Stachys tubulosa
- Conservation status: Least Concern (SANBI Red List)

Scientific classification
- Kingdom: Plantae
- Clade: Tracheophytes
- Clade: Angiosperms
- Clade: Eudicots
- Clade: Asterids
- Order: Lamiales
- Family: Lamiaceae
- Genus: Stachys
- Species: S. tubulosa
- Binomial name: Stachys tubulosa MacOwan
- Synonyms: Stachys dolichodeira Briq.;

= Stachys tubulosa =

- Authority: MacOwan
- Conservation status: LC
- Synonyms: Stachys dolichodeira Briq.

Species of flowering plant

Stachys tubulosa, commonly called the mauve woundwort, is a species of hedgenettle found in South Africa and Eswatini.

== Description ==
Stachys tubulosa is a softly hairy, straggling herb with weak, slender stems that are sparsely branched and have long internodes.

The leaves are borne on long stalks and have thin, broadly ovate blades, 35–65 mm long, with a deeply heart-shaped base, an acute tip, and evenly scalloped margins. The leaf surface is softly hairy, especially along the veins.

The flowers are arranged in one to three short, rounded, or interrupted whorls, each bearing four to six almost stalkless flowers. The calyx is softly hairy.
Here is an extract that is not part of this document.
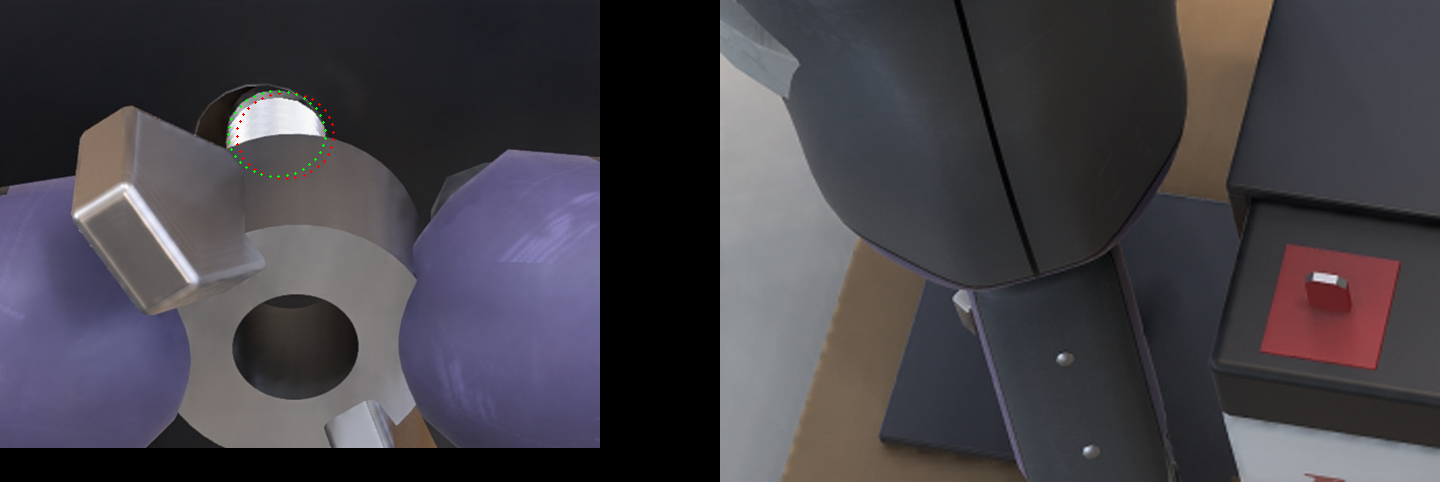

The corolla is pinkish white flecked with mauve or deep mauve, with a long, slightly curved tube and two lips, the upper lip longer and held upright, and the lower lip shorter and curved downward.

S. tubulosa flowers from November to April.

==Distribution and habitat==
It is found in damp, shady forest and at forest margins in Eswatini and KwaZulu-Natal′s coast and sub-escarpment grasslands. Some older sources include the Eastern Cape in the geographic range, but this is because Umzimkhulu, now in KwaZulu-Natal, was once an exclave of that province.